Absolutely embrace the potential that as modern minutemen we may “only” be defending our block of Baltimore or Koreatown, or may be well able to withstand life at our rural retreat. By all means, apply everyday operations by grunts afield.

However, also acknowledge that the very idea of a modern minuteman suggests life has hit a hitch, and that Uncle Murphy usually laughs last and longest. Those grunts have a big system moving bottles and buffaloes around, and a five-cent part can disrupt water from our faucets.

Take some time to learn the signs of water and how to access it when we can’t see it, how to make it safe, and how we’d transport it from one building or floor or rural/woods location to another if our partners are over there dehydrating.

Wilderness Survival for Minuteman Deployment

Because we’re all different, in very different areas with very different situations to consider, the ways we anticipate participating as a citizen soldier varies. That means the skills we need to be effective vary, too.

(Editor’s Note: A comment on “photojournalism – there were no “Koreatown, LA Riots in 1992”, there was the Rodney King Riot in 1992, where the business owners in the area of  Los Angeles known as “Koreatown” armed themselves to the teeth, barricaded their business and stood guard, ready to shoot any looters or people attempting to do damage to their businesses or hurt their families. As a result the area was untouched, passed by by the criminals who set fires and destroyed property throughout Watts and Los Angeles. A lesson still not learned by so many. In that same area today would they not all be arrested on one of the endless weapons charges that have popped up since?

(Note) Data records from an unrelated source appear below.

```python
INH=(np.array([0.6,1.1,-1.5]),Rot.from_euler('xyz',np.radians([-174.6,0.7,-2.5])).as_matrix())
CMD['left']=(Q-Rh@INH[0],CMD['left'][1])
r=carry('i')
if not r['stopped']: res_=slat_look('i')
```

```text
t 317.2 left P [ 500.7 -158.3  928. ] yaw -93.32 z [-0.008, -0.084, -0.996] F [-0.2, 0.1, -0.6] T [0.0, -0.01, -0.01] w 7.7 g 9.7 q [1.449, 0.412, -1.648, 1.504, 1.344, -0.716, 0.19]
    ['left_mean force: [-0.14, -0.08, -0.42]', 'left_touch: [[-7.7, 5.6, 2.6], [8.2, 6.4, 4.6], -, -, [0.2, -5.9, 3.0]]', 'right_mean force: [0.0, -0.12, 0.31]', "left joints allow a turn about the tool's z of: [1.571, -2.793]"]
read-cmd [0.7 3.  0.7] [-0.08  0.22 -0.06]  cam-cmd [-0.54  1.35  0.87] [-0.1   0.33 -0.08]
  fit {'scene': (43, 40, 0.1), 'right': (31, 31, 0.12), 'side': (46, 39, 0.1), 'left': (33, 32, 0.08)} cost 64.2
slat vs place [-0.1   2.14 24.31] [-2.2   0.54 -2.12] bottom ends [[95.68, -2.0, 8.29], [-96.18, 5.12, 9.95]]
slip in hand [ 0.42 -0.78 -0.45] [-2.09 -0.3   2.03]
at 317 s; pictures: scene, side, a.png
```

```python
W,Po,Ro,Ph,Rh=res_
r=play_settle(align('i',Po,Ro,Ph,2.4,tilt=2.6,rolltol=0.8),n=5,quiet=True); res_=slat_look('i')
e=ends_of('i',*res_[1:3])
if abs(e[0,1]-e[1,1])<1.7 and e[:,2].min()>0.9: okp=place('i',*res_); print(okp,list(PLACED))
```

Nowhere is that truer than the wilderness and survival skills we might require.

There’s too much to do to try and cover it all, particularly all at once while also balancing daily life and other preps. Think through specific situations, and current capabilities. Whittle the many lists that exist down to highest priority, and concentrate on the things that have the most application in the most scenarios.

Work what’s most likely to be needed and used first and foremost, for us specifically as individuals, and expand later on.